In the current implementation, the base time scale is always UTC, usually with leap seconds skipped, but leap second support is there if you want it. Hence UK times are de facto (modulo leap seconds), not de jure. I suppose there might be more-advanced applications where most Unix processes wants to use a UTC-based time scale, but one process wants to use a GMT-based one (or UT1, or Mars solar time, etc.). But that sounds pretty specialized. It shouldn't be needed for civil times anywhere on the planet, so it'd probably be an astronomical application or something like that. If someone wanted to do that, I'd like to see their implementation before worrying about adding support for it to the tz code or database. There's a similar issue for support for other calendars, e.g., the Persian calendar in widespread use in Iran.
Paul Eggert wrote:
In the current implementation, the base time scale is always UTC,
Yes, except that UTC didn't exist before 1961. I reckon that Unix time prior to NTP is best understood as representing an unspecified form of UT, rather than anything so specific. (I wrote about this in the Wikipedia article on Unix time.) The timezone database seems to have the same slightly-fuzzy semantics, because it presumes a base of UTC in the current era but also has data for historical eras where not only UTC but even UT was not defined.

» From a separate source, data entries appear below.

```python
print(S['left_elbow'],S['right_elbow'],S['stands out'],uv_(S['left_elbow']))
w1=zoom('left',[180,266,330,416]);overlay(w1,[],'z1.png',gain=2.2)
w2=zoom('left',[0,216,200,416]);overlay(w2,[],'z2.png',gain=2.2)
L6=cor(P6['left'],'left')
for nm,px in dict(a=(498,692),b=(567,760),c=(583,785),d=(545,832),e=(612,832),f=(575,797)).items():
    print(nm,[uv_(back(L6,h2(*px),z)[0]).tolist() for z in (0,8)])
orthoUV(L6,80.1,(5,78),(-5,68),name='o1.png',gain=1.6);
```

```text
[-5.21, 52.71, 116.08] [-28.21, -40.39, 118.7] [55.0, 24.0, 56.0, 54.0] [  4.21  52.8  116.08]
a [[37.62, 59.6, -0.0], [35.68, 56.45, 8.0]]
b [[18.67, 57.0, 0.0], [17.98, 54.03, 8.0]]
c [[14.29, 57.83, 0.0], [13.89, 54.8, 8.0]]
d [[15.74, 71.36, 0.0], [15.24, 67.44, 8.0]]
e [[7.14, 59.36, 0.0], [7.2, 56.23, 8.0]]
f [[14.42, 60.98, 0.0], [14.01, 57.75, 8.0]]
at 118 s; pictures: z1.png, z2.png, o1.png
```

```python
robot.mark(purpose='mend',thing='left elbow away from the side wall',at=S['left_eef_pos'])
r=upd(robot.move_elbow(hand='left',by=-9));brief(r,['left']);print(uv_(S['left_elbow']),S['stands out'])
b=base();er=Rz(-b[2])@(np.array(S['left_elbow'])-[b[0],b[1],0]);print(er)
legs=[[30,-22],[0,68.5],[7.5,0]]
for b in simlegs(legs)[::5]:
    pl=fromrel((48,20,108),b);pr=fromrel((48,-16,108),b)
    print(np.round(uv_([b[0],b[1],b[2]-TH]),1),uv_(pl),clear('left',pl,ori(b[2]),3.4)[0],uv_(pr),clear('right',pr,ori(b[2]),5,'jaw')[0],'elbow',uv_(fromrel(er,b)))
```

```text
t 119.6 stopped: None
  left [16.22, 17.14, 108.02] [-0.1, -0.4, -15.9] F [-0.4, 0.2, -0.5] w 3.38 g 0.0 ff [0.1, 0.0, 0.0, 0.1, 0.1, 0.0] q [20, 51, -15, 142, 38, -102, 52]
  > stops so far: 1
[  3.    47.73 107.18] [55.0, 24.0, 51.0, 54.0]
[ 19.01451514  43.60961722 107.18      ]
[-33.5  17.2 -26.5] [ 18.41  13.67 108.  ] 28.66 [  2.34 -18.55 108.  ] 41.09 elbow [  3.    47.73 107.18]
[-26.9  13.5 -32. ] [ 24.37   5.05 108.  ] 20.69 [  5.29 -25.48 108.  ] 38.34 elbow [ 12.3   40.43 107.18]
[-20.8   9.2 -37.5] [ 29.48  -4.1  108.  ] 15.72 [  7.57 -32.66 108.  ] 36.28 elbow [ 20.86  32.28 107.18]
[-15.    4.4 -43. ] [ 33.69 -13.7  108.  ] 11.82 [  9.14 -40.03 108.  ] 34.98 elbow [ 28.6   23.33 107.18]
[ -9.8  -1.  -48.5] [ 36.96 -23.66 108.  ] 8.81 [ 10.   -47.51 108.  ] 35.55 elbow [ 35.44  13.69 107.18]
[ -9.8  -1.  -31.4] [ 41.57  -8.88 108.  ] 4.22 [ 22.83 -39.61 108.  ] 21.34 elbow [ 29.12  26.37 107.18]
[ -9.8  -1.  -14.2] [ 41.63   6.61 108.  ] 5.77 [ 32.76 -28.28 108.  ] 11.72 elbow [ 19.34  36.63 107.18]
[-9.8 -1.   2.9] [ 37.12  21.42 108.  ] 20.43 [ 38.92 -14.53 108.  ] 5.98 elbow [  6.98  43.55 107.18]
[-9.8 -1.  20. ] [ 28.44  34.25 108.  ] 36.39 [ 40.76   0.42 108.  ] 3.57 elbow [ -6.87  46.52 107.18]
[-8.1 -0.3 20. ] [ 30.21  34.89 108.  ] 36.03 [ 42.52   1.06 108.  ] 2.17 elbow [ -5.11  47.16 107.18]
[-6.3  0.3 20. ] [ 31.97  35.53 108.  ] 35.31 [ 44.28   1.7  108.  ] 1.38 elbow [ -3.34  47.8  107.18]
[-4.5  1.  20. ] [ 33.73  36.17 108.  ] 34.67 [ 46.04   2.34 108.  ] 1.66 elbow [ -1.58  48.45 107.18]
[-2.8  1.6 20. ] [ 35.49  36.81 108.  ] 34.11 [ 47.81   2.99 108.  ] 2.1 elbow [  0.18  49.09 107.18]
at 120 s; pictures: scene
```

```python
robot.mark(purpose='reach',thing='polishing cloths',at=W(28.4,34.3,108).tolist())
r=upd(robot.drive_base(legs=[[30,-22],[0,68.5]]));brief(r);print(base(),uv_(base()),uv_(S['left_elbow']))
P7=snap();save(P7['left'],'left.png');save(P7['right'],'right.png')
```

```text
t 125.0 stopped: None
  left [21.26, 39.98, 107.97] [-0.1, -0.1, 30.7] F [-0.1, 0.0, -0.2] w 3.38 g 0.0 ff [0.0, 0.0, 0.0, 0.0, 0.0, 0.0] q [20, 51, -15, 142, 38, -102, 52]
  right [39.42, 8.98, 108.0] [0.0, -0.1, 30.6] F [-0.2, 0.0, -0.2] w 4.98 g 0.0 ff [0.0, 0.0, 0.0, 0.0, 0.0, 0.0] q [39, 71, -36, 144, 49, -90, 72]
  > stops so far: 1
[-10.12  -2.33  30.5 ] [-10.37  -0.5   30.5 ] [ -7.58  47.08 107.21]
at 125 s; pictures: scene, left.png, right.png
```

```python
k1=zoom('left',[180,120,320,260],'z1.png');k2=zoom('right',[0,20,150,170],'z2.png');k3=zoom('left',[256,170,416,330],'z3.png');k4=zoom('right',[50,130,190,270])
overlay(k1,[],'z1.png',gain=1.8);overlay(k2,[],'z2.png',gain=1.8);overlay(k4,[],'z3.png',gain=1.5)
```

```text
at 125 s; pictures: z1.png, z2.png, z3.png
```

It shouldn't be needed for civil times anywhere on the planet,
I think it is, where legal time is required with sub-second precision. Sub-second precision is a somewhat specialised requirement, but getting less so.
If someone wanted to do that, I'd like to see their implementation before worrying about adding support for it to the tz code or database.
Fair enough. For what I'm doing, btw, having the data in the database source files is more useful to me than making the tz code handle it. I'm not using time_t or localtime() and that crowd, because of the limited precision and the leap seconds issue. I'm working primarily in Perl. I wrote Time::UTC and Time::UTC::Now, which exist to handle UTC correctly (leap seconds and all) with arbitrary precision. My data type of choice is Math::BigRat, a bignum rational format. I have a clock program which uses Time::UTC::Now and also gets timezone offsets from the tz database via DateTime::TimeZone: it ticks correctly through leap seconds, displaying in an arbitrary timezone.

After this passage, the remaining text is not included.